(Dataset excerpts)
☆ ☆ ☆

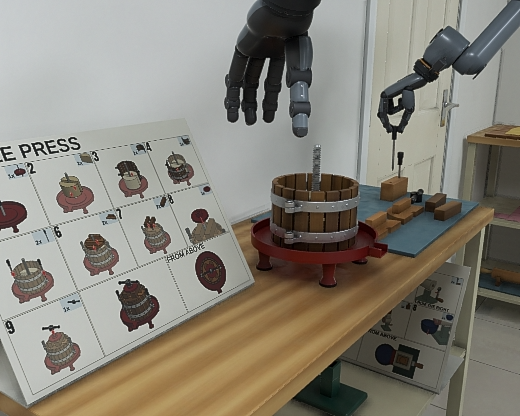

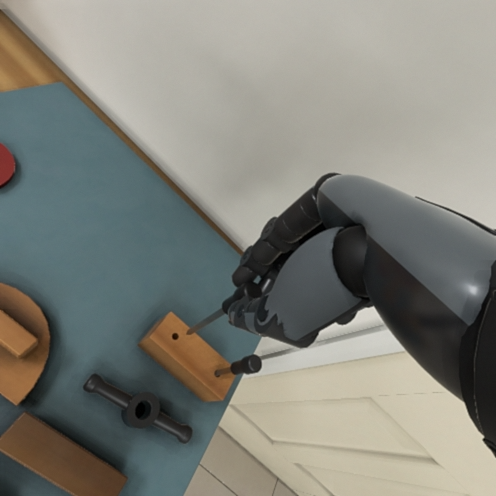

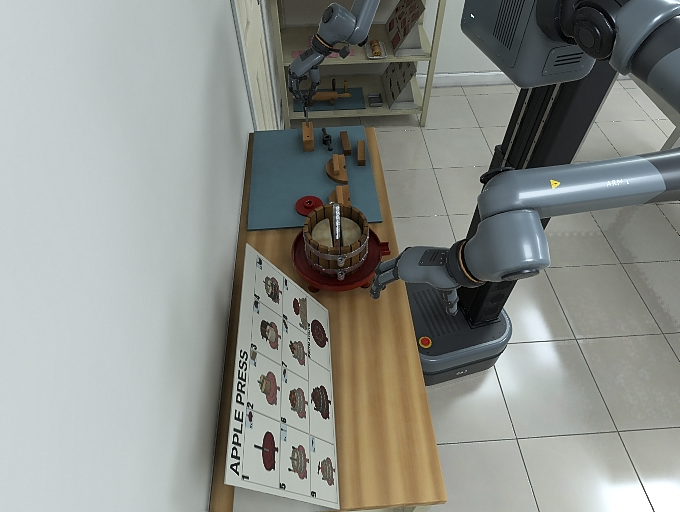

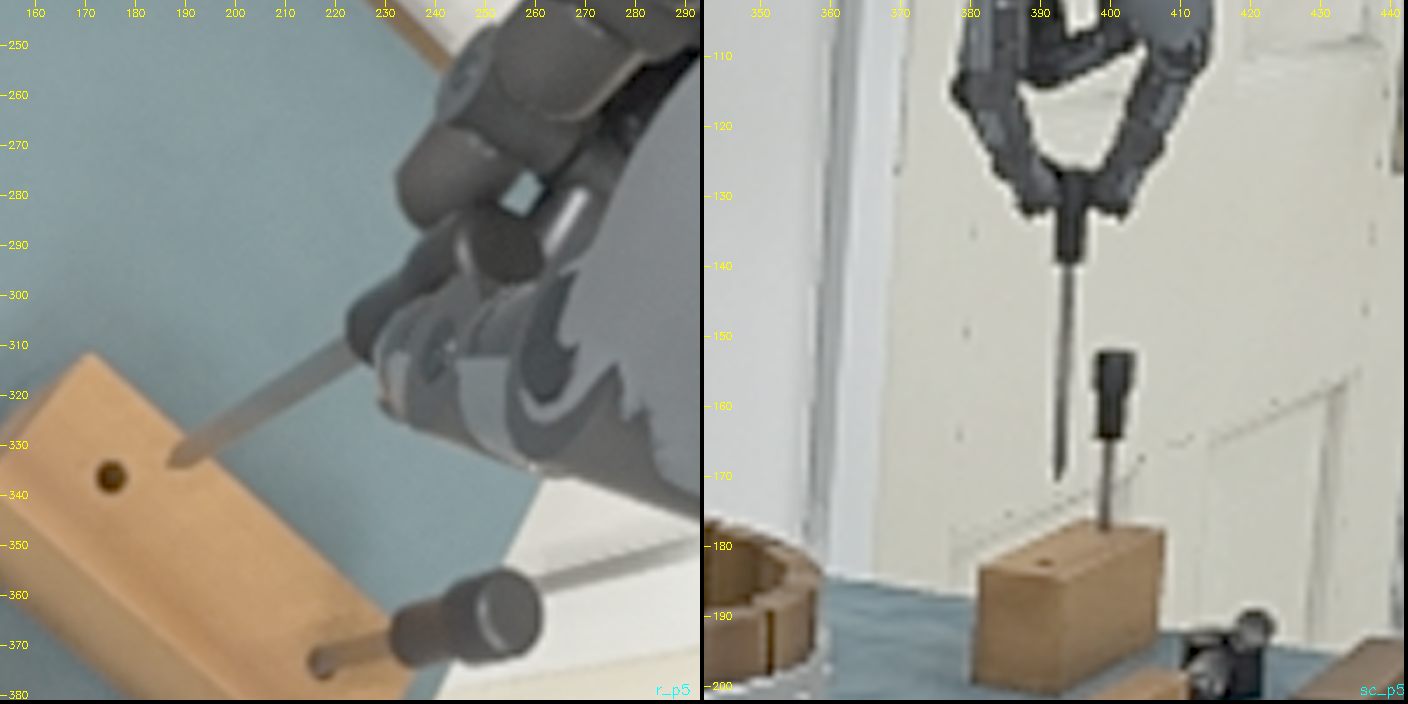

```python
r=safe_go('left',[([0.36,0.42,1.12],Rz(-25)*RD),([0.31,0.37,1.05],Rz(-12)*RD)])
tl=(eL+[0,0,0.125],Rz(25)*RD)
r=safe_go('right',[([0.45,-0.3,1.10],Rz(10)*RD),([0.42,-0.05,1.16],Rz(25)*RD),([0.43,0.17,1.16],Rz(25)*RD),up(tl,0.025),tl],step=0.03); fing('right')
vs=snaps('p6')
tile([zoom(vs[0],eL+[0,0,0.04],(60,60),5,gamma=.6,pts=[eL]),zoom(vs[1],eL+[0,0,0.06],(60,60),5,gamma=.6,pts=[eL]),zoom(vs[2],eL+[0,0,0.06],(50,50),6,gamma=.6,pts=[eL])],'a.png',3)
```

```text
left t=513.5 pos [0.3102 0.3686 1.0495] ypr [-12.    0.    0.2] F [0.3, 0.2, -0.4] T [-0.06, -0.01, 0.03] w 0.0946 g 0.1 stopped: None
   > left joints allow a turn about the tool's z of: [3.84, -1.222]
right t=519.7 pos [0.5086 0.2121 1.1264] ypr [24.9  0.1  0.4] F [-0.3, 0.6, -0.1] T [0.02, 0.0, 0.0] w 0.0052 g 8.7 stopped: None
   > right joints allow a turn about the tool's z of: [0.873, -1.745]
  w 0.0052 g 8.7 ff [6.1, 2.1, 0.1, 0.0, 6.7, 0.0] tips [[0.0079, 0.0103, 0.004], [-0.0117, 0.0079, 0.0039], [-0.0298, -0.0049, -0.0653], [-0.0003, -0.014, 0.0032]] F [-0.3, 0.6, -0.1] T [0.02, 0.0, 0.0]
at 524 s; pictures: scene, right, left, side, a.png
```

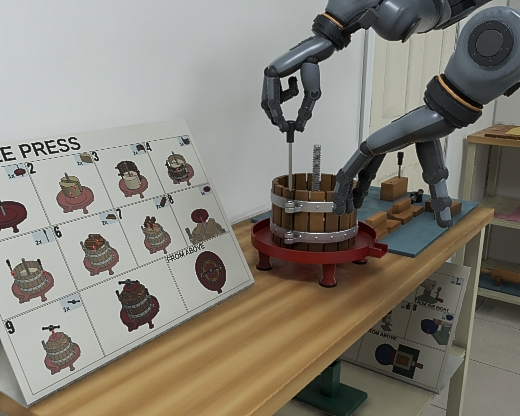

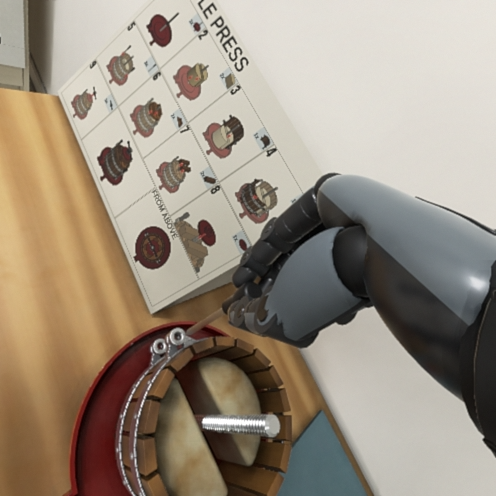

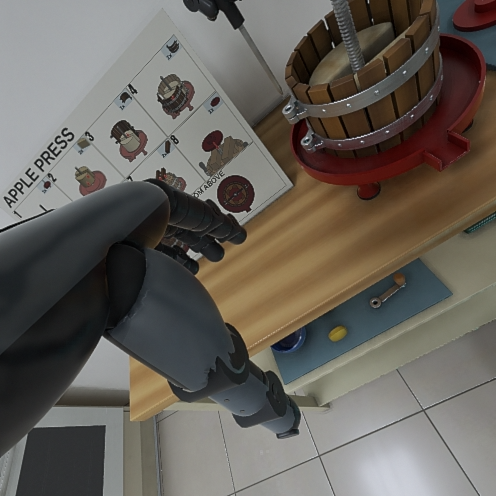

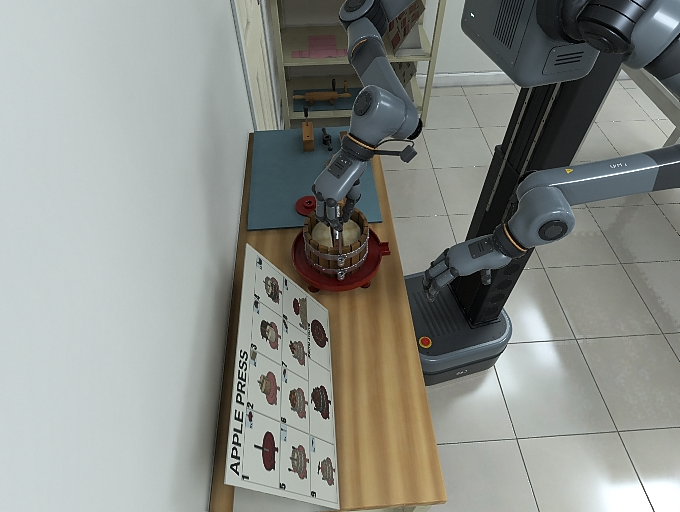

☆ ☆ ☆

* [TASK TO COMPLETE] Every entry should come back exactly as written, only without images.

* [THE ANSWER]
```python
r=safe_go('left',[([0.36,0.42,1.12],Rz(-25)*RD),([0.31,0.37,1.05],Rz(-12)*RD)])
tl=(eL+[0,0,0.125],Rz(25)*RD)
r=safe_go('right',[([0.45,-0.3,1.10],Rz(10)*RD),([0.42,-0.05,1.16],Rz(25)*RD),([0.43,0.17,1.16],Rz(25)*RD),up(tl,0.025),tl],step=0.03); fing('right')
vs=snaps('p6')
tile([zoom(vs[0],eL+[0,0,0.04],(60,60),5,gamma=.6,pts=[eL]),zoom(vs[1],eL+[0,0,0.06],(60,60),5,gamma=.6,pts=[eL]),zoom(vs[2],eL+[0,0,0.06],(50,50),6,gamma=.6,pts=[eL])],'a.png',3)
```

```text
left t=513.5 pos [0.3102 0.3686 1.0495] ypr [-12.    0.    0.2] F [0.3, 0.2, -0.4] T [-0.06, -0.01, 0.03] w 0.0946 g 0.1 stopped: None
   > left joints allow a turn about the tool's z of: [3.84, -1.222]
right t=519.7 pos [0.5086 0.2121 1.1264] ypr [24.9  0.1  0.4] F [-0.3, 0.6, -0.1] T [0.02, 0.0, 0.0] w 0.0052 g 8.7 stopped: None
   > right joints allow a turn about the tool's z of: [0.873, -1.745]
  w 0.0052 g 8.7 ff [6.1, 2.1, 0.1, 0.0, 6.7, 0.0] tips [[0.0079, 0.0103, 0.004], [-0.0117, 0.0079, 0.0039], [-0.0298, -0.0049, -0.0653], [-0.0003, -0.014, 0.0032]] F [-0.3, 0.6, -0.1] T [0.02, 0.0, 0.0]
at 524 s; pictures: scene, right, left, side, a.png
```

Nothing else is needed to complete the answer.